​Früher dachte ich, Staking bei Dusk sei im Grunde das Standardmodell:

​DUSK kaufen → einen Node betreiben → staken → Rewards verdienen.
​Dann habe ich Hyperstaking gefunden.

​& ehrlich gesagt ist das eine dieser kleineren technischen Funktionen, die deutlich spannender wird, wenn man darüber nachdenkt, was sie ermöglicht.

Dusk's Hyperstaking basiert auf Stake Abstraction.

​Die Kernidee:

​Smart Contracts können im Namen von Nutzern am Staking teilnehmen.

​Das bedeutet: Staking muss nicht zwingend ein manueller Prozess sein, bei dem jede/r Nutzer/in versteht, wie der Node betrieben wird.

​Ein Smart Contract kann:

​automatisch staken
​unstaken nach vordefinierter Logik
​Rewards reinvestieren
​Rewards verteilen
​Staking-Positionen poolen

​& genau da wird es für mich interessant.
​Denn jetzt wird Staking zu etwas, das Anwendungen bauen können.

​Liquid Staking.
Delegated Staking.
Staking-as-a-Service.
Individuelle Reward-Mechanismen.

​Der erste Hyperstaking-Partner, den Dusk angekündigt hat, war Sozu – mit Delegated Staking als initialer Schritt hin zu Liquid Staking.
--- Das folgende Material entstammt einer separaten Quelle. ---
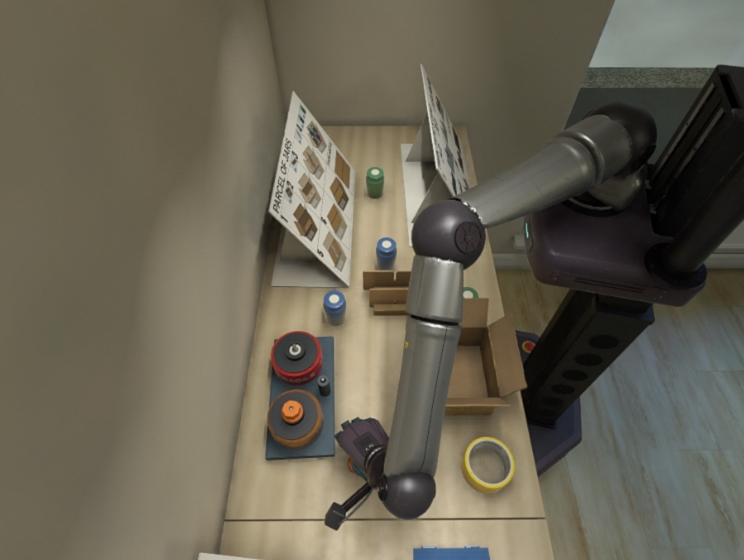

​Also ist DUSK-Staking nicht zwangsläufig auf Personen beschränkt, die die Infrastruktur selbst betreiben wollen.

​Das Protokoll gibt Entwicklern die Möglichkeit, Staking programmierbar zu machen.

​& und das wirft eine andere Frage auf.

​Wenn Smart Contracts die Teilnahme an der Netzwerksicherheit verwalten können, wie viele Finanzprodukte könnten langfristig auf dieser „Grundschicht“ aufgebaut werden?

​Genau das möchte ich in der Praxis sehen.

​Denn Hyperstaking ist nicht einfach nur:

​ein weiterer Weg, Staking-Rewards zu verdienen.

​Die spannendere Idee ist:

​Staking selbst in programmierbare Infrastruktur zu verwandeln.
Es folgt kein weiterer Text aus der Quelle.